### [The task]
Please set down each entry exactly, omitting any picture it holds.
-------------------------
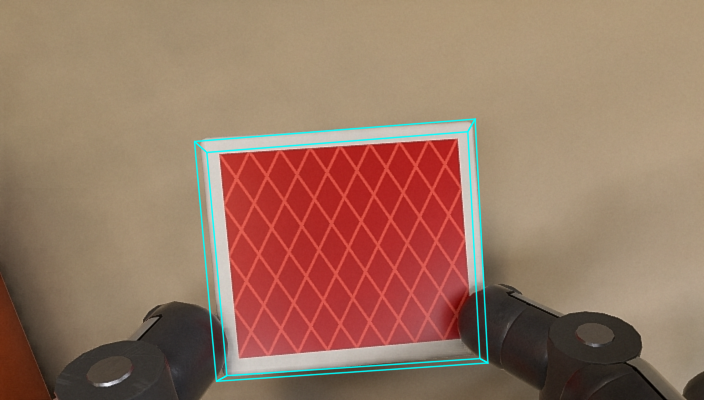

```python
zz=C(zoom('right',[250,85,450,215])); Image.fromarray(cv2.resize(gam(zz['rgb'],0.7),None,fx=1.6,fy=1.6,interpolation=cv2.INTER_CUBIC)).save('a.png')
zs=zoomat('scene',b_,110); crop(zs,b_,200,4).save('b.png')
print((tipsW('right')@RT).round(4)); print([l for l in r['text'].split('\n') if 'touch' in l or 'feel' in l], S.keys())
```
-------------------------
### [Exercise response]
```python
zz=C(zoom('right',[250,85,450,215])); Image.fromarray(cv2.resize(gam(zz['rgb'],0.7),None,fx=1.6,fy=1.6,interpolation=cv2.INTER_CUBIC)).save('a.png')
zs=zoomat('scene',b_,110); crop(zs,b_,200,4).save('b.png')
print((tipsW('right')@RT).round(4)); print([l for l in r['text'].split('\n') if 'touch' in l or 'feel' in l], S.keys())
```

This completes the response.